Gene 12.09.11 at 12:56 am

I have taught high school science for almost 20 years. I have NEVER had a certified special education teacher with me in the classroom. I have over 150 students total, with 21 students who have IEPs. After nearly three months, I finally received an instructional assistant in some but not all of my class periods this school year. I do feel that without help from the special education teachers in my classroom, the time I must devote to the inclusion students significantly takes away from the time I can spend with other students. The students I have who are emotionally disturbed do cause major amount of disruptions during the class period. Sometimes as frequently as every few minutes. Instruction time is repeatedly interrupted. Today I finally had to ask a certified special education teacher on staff at our school to please come to my classroom very soon to observe the challenges I am having. I am trained in my content area, and I like most other high school teachers am not trained to fully meet the needs of these students by myself. I would very much appreciate some expertise from the special education department in my classroom.

Annie 04.11.12 at 9:15 am

Amen! I am a parent of public school students, and I am extremely frustrated. The “rights” of general ed children have been totally brushed aside in the name of inclusion – the latest and greatest fad in education. School is for learning – children should not be treated as pawns in a laboratory for social experimentation. Is it not reasonable to expect that each student obtain an education commensurate with his/her potential? (the spectrum from disabled to gifted.) Special ed teachers are trained to teach special needs children and will surely do a better job than non-trained, overwhelmed general education teachers. We are asking our teachers to do an IMPOSSIBLE task by managing these diverse classrooms and by the way, they are expected to turn out higher and higher tests scores each year. Inclusion is counterintuitive when it comes to educating kids. This is not rocket science. Where is common sense? Obviously teachers were not consulted when the “experts” in Congress made this the law of the land.
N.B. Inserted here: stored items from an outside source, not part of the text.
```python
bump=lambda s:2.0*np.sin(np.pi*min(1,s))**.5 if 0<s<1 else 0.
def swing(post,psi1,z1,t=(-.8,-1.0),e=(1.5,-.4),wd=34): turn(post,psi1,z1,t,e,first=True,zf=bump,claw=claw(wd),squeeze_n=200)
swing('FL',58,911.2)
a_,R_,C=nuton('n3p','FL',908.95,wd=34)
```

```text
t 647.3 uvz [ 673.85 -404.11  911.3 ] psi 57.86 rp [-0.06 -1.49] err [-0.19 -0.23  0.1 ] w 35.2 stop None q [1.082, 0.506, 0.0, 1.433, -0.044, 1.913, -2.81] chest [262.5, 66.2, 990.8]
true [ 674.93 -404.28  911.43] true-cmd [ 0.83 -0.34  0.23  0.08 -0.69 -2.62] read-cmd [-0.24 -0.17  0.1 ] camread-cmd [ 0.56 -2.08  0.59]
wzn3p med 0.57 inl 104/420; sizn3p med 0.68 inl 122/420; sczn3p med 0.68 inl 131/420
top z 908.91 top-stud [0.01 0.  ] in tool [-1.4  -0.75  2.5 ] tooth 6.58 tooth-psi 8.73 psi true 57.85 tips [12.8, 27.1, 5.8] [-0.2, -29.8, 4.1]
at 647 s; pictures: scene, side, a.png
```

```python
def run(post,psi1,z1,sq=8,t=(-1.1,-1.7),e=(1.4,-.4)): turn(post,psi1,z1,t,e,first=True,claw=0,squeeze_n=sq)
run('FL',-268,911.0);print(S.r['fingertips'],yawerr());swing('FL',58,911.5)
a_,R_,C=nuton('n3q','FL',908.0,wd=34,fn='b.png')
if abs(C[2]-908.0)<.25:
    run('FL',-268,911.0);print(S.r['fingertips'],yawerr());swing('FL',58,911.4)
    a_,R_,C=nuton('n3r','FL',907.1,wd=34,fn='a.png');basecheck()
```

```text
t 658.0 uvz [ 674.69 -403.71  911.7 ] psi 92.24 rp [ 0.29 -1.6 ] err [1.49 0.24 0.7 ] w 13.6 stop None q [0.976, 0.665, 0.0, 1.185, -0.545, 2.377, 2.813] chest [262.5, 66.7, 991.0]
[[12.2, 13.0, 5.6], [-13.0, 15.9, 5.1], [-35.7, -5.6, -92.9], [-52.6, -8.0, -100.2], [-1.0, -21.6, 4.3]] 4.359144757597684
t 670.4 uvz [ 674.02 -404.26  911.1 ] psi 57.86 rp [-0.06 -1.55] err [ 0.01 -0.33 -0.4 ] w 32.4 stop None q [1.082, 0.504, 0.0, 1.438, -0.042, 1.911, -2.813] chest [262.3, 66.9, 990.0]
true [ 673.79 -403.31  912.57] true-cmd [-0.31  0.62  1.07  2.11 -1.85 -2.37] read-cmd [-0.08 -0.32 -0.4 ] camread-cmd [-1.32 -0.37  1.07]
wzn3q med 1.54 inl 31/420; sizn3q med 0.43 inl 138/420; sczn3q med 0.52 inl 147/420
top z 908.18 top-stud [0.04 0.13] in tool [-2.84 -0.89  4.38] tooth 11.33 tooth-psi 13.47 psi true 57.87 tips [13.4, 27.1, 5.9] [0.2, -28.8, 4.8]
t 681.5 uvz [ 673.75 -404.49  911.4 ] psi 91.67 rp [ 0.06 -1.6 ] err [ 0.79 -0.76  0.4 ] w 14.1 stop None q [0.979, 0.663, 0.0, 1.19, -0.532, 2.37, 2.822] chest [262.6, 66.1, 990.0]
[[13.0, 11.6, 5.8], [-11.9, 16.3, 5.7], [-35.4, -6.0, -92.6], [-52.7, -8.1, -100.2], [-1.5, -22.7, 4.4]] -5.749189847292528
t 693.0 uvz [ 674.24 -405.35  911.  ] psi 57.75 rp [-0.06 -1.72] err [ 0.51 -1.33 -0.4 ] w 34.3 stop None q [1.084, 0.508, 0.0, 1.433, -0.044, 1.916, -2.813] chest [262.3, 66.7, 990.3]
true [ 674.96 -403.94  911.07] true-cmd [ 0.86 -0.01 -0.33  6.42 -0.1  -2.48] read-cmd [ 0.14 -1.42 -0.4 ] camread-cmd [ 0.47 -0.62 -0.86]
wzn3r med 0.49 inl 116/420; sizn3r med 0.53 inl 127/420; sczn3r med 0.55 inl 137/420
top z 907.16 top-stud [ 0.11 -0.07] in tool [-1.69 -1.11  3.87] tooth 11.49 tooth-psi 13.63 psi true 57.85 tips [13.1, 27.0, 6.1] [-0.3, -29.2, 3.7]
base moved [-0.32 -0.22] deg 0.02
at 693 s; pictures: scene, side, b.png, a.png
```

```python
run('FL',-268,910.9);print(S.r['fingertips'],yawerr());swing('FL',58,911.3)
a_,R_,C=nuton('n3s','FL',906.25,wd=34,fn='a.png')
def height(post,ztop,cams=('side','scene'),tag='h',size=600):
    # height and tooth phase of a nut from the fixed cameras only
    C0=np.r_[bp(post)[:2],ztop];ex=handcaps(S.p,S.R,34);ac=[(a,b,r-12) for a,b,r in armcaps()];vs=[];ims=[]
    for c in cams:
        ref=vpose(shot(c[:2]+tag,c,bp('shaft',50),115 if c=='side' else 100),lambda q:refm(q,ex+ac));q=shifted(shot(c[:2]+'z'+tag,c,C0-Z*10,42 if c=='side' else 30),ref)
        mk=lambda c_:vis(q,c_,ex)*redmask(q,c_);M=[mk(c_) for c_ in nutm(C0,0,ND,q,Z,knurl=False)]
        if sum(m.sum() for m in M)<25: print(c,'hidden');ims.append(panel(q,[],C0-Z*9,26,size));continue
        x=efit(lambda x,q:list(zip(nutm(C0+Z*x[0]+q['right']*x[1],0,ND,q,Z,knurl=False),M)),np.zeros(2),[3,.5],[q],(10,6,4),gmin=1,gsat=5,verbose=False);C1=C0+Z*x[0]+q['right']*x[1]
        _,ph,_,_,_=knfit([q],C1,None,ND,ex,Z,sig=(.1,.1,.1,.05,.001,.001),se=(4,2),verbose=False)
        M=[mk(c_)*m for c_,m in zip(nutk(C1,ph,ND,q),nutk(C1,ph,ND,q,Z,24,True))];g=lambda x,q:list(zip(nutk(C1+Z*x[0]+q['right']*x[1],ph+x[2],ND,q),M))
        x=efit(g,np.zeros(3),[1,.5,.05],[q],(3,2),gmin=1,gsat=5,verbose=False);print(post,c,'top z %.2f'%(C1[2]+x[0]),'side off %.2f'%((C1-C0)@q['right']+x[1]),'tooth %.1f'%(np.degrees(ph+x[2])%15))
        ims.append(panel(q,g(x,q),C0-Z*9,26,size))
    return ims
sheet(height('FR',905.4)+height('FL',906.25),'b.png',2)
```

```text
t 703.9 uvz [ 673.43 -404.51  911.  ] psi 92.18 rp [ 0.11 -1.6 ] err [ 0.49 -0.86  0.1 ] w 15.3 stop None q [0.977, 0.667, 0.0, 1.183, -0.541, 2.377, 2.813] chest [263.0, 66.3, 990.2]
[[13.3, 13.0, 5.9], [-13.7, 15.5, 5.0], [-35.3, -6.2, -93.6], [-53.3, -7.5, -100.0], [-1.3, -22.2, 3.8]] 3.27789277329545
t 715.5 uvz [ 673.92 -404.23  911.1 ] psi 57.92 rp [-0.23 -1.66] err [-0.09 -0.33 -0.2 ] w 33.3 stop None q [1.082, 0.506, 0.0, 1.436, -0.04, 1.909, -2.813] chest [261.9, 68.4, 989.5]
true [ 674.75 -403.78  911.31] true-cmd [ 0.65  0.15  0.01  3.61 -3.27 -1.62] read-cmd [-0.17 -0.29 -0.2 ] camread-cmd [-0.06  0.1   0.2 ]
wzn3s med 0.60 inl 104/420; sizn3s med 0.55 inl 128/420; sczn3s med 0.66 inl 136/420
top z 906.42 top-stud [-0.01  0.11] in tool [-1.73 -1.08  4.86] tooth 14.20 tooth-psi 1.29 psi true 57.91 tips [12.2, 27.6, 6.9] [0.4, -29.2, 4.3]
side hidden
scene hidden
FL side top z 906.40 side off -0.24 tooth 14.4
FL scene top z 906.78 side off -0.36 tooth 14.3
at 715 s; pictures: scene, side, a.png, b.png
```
Christina Thompson 09.26.12 at 8:47 am

I have a special education son and he thrives in the inclusion classroom. On the other hand, he does not have behavioral problems. I believe the class benefits from his time in the class, but there are several other special education students in the class who are extremely disruptive. They are even at times dangerous to the other students around them. I am terribly upset about the situation and feel it is my responsibility to do something about the situation. I am just worried about hurting the education of my own son in the long run.

Randy Burkhaulter 02.19.14 at 11:32 am

Wow! Your child’s right brushed aside??? How is that? What about my child? Does he not deserve an education like your child. You all have the wrong idea, and have bought in on all the myths of inclusion, shame on you all and the writer for such a hateful and completely backward approach. And just like Christina said our children can be effected like your children can be. We don’t want the world, we just want our kids to be accepted and learn from your children. Well, not your children, children who have tolerant parents.